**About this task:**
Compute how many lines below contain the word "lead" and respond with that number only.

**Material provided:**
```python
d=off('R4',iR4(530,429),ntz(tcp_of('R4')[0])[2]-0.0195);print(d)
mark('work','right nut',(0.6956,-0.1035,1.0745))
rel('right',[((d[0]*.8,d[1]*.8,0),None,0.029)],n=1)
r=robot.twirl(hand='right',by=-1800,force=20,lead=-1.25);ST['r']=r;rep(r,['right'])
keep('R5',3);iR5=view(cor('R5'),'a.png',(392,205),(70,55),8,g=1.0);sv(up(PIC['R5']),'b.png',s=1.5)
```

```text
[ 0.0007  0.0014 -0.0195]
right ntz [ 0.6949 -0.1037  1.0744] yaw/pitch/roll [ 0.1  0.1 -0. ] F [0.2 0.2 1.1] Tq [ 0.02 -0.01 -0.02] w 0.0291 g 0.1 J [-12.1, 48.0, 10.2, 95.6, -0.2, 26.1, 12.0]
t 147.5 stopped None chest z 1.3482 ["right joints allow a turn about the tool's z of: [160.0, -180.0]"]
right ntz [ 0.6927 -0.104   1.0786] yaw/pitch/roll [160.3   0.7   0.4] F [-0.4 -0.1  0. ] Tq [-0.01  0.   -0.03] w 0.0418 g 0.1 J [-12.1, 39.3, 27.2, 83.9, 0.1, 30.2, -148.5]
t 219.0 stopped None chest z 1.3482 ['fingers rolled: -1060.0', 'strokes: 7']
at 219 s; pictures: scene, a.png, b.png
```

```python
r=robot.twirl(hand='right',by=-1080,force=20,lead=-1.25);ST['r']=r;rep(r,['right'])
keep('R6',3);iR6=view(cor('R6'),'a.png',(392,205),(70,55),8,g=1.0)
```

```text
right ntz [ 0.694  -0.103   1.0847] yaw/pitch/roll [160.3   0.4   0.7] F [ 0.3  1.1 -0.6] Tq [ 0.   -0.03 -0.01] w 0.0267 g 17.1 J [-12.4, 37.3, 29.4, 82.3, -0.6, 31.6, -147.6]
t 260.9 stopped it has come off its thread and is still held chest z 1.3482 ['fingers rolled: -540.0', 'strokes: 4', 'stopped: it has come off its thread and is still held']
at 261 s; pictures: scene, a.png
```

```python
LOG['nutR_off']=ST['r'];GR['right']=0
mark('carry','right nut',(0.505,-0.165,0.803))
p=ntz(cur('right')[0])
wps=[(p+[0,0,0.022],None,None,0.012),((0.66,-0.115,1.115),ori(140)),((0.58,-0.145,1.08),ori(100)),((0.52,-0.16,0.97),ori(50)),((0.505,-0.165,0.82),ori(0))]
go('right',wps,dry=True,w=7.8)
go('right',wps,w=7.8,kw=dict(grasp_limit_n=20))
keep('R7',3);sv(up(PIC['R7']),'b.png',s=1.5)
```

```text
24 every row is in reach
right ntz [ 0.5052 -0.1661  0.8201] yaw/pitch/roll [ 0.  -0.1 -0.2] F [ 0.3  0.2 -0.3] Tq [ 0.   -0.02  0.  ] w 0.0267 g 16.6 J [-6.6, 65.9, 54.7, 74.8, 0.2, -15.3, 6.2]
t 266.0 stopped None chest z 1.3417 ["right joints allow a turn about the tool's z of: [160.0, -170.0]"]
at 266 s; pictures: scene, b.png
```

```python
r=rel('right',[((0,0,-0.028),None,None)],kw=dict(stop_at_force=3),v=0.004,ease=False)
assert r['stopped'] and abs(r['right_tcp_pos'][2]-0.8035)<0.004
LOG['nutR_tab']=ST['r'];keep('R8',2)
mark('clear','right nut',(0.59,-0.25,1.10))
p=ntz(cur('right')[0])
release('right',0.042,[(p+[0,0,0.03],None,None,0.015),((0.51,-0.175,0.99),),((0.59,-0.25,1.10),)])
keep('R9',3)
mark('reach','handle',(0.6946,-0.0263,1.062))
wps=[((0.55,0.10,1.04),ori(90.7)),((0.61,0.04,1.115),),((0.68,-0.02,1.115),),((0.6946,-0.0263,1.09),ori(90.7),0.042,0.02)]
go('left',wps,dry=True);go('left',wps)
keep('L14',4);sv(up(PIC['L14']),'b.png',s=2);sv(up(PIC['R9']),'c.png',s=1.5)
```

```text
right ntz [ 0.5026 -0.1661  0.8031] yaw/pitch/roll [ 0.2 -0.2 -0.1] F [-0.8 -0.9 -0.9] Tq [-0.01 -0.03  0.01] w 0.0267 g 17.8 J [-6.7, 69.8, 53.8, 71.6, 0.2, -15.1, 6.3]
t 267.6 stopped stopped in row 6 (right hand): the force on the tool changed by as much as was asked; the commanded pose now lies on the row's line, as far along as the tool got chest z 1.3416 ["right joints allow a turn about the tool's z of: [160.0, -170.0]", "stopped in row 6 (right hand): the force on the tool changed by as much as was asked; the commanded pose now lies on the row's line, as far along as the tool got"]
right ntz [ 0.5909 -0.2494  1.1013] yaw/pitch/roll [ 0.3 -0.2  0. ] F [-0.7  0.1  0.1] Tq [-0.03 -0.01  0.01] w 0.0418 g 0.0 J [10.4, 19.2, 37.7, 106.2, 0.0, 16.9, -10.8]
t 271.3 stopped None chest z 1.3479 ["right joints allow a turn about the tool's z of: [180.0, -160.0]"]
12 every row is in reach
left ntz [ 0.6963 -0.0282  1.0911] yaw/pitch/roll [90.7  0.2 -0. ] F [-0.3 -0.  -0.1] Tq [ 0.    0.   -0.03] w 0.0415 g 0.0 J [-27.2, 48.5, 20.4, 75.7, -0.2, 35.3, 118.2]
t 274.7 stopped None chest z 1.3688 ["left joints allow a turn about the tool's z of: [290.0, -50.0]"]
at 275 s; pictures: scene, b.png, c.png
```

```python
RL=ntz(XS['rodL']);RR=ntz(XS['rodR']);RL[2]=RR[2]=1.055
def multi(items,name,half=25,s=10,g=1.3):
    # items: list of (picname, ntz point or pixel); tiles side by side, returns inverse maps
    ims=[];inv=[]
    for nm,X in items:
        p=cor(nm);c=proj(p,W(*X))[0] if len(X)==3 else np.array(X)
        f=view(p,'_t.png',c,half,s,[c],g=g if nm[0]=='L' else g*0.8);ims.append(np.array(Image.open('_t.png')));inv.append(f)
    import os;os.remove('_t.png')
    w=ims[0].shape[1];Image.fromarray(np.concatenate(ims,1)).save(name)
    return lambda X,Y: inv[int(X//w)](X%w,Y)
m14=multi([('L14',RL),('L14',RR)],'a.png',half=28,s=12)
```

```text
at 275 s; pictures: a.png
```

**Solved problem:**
2